The Gathering of Friends '95

Every year around the beginning of May, Alan Moon holds a games party for ninety of his closest friends and calls it, oddly enough, "The Gathering of Friends." Perhaps a more honest description would be "The Gathering of Strangers Who Would Be Friends If They Only Lived Closer To One Another" but why quibble? Gamers from all over the United States and a few special guests from Europe attended. And Alan played at least one game with each person!

The new games from Nuremberg dominated play. Ray Pfeifer received a new shipment of games mere seconds before gaming began so there were plenty of copies of even the very latest games. It made the Gathering feel a bit like Essen without the crowds, smoke, and weinerschnitzel.

Die Siedler von Catan was the crowd favorite. I only caught the last three days of gaming but still managed to get in eight games of Siedler. It is a trading and resource management game (really quite the business game) but dressed up with nice components and a setting that keeps it from being dry. The trade is lively, well balanced, and really feels like trade - almost every time I gave up a resource card I wondered if I was doing the right thing. The game overall is wonderfully well balanced. Three or four strategies for winning emerged at the Gathering but there seemed to be no single best solution to the game. In one or two of the games I played I felt shut out with no chance of winning fairly early in the game but this was mostly due to bad luck with the dice and my poor choices for early placement. I suspect with experience shut outs become less and less common. A definite keeper.

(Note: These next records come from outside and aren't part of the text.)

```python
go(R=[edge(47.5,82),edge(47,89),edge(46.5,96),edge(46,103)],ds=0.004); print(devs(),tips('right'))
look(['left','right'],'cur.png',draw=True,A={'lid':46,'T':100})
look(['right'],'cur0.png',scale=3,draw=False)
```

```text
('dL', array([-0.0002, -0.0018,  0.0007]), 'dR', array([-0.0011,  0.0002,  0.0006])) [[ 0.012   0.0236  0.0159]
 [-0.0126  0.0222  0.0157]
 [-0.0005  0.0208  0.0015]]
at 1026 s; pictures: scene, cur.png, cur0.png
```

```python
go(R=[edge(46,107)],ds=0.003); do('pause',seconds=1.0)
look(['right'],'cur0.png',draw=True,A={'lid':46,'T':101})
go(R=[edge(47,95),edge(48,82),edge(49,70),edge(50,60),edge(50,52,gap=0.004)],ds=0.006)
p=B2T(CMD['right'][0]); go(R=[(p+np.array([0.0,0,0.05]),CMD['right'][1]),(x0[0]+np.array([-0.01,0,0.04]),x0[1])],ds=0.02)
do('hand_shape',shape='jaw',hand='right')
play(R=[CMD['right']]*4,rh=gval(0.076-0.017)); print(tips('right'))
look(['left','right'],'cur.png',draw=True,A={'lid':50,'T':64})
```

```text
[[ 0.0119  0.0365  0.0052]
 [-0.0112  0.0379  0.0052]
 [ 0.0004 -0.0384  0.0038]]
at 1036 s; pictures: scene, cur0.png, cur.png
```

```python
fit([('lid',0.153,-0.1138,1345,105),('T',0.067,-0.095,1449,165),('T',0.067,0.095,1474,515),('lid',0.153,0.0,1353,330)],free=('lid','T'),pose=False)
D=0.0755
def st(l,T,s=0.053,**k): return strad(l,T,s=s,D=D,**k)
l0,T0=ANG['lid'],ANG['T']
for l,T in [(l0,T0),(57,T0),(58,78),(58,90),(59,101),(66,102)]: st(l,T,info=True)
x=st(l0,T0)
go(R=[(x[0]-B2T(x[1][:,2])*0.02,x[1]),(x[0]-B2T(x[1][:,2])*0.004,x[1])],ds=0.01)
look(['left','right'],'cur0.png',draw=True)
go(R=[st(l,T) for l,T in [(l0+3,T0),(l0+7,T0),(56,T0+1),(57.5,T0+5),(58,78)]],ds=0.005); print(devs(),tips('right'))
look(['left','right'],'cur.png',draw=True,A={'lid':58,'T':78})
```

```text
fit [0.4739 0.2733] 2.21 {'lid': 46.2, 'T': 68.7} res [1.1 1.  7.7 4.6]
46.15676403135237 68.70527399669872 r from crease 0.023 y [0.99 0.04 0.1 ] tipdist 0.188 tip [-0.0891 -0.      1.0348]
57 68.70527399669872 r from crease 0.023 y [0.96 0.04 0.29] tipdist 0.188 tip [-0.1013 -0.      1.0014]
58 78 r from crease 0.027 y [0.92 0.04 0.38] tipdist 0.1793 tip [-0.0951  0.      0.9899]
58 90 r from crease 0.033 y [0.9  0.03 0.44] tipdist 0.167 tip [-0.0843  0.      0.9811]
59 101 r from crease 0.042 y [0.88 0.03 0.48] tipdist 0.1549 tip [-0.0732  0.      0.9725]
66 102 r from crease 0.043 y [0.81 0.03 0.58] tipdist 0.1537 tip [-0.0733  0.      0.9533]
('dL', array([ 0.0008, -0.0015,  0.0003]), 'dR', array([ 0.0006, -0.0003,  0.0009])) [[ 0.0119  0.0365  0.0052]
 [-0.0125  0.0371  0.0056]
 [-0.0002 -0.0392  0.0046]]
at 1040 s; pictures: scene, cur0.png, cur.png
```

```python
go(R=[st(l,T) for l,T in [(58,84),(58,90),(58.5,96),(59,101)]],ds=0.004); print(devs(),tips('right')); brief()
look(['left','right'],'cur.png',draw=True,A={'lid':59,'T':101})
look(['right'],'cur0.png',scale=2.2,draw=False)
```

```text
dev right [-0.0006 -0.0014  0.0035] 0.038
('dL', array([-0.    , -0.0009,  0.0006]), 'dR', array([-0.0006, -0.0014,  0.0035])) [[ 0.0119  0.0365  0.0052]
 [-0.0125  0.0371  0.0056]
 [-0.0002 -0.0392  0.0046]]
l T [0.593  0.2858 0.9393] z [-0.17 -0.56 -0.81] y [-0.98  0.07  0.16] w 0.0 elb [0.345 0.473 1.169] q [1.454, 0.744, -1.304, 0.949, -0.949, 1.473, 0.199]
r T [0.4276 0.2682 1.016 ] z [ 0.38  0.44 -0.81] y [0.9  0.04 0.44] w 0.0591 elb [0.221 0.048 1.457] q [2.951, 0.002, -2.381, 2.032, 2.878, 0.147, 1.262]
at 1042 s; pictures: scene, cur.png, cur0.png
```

The downside was that Siedler is, perhaps, the only keeper out of the new crop. The new Goldsieber line seems to lack polish. I played Sternenhimmel and Linie 1. Both of these games have significant flaws. Sternenhimmel seems dry and players tend to concentrate on a single constellation at a time. If you spread yourself too thin then you just get shut out and the placement of your doubling stars and black hole become obvious and, hence, worthless. Linie 1 seems to work fairly well during the tile laying phase but fails horribly during the final race. I never managed to round up a crew to play either Backschish or Galopp Royal. With 90 gamers on hand I took that as a bad sign.

See You Later was fun but very fluffy. It was basicly Can't Stop with some interesting whistles and bells attached but much more random because the risks were harder to evaluate. It was, mercifully, fairly short.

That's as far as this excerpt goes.